2018 ESA Annual Meeting (August 5 -- 10)

INS 7-9 - Insights on adaptive evolution, diversification and community assembly of the American oaks from the temperate zone to the tropics through long-term transborder collaboration

Tuesday, August 7, 2018
243, New Orleans Ernest N. Morial Convention Center
Jeanine M. Cavender-Bares, Ecology, Evolution, and Behavior, University of Minnesota, Saint Paul, MN, Antonio Gonzalez-Rodriguez, Universidad Nacional Autónoma de México, Morelia, Mexico, Paul S. Manos, Biology, Duke University, Durham, NC and Andrew L. Hipp, Herbarium, The Morton Arboretum, Lisle, IL
Fifteen years of collaborative research and US-Mexican exchange have fostered an emerging synthesis of the adaptive evolution, diversification and community assembly of the American oaks, a diverse and dominant tree lineage in North and MesoAmerica.

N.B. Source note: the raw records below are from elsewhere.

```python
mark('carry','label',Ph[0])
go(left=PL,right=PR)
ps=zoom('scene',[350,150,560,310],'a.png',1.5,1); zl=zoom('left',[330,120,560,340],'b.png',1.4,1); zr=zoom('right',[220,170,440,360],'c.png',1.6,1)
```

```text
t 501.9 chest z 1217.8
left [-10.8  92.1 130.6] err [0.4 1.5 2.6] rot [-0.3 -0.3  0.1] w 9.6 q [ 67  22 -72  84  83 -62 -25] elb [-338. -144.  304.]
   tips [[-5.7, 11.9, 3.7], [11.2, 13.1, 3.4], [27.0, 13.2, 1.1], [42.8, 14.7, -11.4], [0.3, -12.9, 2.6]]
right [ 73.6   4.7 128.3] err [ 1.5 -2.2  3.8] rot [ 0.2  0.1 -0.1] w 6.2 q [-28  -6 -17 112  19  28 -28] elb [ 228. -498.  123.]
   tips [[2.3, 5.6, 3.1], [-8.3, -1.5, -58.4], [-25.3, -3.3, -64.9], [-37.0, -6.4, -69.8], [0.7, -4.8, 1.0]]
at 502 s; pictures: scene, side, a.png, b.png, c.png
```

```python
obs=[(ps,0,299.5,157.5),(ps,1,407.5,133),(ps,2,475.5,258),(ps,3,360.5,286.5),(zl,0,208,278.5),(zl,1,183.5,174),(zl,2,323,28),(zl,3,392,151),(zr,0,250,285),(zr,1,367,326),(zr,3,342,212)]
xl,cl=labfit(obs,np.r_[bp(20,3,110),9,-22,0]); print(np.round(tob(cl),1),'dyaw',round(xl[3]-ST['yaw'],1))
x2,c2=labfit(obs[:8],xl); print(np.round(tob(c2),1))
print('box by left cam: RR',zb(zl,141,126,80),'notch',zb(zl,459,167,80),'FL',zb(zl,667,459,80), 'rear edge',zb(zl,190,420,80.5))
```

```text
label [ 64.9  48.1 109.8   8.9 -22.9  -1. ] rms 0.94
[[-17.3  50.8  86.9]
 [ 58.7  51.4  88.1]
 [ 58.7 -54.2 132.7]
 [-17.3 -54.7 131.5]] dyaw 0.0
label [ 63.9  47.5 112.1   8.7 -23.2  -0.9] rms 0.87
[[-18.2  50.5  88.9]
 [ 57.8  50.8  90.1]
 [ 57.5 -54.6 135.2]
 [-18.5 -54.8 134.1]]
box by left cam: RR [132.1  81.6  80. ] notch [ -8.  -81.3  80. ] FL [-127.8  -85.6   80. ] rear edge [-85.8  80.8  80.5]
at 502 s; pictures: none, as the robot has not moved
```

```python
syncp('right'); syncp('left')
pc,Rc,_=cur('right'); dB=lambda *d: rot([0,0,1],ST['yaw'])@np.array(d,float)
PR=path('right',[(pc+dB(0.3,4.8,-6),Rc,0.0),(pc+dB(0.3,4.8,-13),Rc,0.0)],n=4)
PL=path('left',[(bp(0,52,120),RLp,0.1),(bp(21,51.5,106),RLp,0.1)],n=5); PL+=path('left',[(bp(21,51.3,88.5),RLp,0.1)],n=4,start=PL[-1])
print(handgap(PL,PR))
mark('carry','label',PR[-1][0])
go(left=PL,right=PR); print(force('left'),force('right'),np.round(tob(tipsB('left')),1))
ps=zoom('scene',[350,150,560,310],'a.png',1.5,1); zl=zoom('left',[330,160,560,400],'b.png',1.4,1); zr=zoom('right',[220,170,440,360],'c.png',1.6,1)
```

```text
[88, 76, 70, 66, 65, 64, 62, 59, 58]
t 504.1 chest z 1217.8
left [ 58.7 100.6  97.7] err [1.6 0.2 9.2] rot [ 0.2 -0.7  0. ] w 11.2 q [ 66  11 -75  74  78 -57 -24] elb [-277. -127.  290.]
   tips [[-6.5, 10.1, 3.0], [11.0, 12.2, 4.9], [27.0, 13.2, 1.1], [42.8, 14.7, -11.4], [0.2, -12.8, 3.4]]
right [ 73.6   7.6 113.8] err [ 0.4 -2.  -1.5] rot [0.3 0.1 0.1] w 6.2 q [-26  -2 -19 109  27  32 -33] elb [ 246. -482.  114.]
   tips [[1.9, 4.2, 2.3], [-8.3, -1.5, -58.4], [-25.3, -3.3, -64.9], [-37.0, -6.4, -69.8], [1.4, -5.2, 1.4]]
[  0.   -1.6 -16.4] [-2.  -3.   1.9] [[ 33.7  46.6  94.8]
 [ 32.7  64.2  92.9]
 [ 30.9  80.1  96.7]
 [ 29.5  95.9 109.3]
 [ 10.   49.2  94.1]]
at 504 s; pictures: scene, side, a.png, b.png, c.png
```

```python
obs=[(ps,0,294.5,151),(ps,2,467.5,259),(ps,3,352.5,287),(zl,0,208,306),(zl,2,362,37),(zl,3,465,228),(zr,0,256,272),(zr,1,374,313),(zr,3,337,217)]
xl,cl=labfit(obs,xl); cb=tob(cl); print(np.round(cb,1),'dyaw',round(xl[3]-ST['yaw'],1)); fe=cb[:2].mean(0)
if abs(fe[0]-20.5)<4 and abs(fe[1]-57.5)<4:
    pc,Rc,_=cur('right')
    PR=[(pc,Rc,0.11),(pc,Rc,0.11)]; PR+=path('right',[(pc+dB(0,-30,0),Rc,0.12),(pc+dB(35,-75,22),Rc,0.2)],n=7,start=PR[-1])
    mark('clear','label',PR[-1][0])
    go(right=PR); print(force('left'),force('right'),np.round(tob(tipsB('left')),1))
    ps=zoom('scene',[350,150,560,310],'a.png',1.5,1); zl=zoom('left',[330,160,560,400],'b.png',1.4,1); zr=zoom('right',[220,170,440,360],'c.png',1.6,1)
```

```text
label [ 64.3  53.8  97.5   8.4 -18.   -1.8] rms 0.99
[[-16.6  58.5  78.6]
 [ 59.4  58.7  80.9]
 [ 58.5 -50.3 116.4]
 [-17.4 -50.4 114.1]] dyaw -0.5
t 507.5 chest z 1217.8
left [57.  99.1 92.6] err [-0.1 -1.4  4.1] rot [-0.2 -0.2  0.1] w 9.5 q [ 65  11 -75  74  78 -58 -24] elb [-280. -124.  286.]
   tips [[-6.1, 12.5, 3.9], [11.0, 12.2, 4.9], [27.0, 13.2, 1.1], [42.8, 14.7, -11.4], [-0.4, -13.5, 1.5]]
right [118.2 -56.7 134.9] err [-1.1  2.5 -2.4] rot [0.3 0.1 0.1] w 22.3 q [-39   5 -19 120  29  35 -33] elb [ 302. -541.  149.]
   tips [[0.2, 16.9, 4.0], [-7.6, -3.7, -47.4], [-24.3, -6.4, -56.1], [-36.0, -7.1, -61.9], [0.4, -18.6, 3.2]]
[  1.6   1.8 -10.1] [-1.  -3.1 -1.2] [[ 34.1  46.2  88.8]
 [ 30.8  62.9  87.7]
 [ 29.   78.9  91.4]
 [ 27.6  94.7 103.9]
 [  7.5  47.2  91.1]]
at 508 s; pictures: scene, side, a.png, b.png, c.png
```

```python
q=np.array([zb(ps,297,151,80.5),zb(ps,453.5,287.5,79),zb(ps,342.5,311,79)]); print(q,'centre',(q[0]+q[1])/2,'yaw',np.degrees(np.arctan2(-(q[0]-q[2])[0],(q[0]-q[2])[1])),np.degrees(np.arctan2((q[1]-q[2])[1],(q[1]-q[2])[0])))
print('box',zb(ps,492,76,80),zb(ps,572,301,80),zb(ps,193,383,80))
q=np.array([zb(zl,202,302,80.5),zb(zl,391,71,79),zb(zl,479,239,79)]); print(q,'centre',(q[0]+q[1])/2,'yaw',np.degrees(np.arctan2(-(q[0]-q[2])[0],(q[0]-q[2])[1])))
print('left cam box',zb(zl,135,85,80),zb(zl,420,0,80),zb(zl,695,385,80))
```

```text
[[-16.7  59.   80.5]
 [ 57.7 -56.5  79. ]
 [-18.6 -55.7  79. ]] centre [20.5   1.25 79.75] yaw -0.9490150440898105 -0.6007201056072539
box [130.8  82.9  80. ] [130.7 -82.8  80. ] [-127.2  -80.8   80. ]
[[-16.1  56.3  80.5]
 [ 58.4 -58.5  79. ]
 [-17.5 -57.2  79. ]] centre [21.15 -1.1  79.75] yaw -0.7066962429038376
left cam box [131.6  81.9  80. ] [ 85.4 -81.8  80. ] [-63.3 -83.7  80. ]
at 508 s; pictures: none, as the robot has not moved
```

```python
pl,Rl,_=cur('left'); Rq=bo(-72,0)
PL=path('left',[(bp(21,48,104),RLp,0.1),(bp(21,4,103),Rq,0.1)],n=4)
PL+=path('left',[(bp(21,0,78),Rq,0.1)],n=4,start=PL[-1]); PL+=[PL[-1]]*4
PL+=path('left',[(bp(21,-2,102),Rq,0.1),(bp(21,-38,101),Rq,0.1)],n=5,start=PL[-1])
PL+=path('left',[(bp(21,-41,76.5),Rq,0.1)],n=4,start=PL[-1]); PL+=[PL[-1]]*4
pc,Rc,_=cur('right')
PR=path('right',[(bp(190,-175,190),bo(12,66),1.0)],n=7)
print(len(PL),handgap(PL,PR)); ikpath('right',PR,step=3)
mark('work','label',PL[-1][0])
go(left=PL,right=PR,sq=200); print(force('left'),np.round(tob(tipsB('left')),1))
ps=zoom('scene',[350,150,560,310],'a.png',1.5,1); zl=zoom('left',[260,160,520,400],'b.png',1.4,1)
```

Our work reveals a high latitude ancestor of the clade, despite a Mexican center of diversity. We find contrasting drivers of population genetic structure in the tropics and the temperate zone but repeated evidence for local adaptation and adaptive differentiation in function linked to environment. We have reciprocally trained students and fostered transborder conservation. We have also had a lot of fun!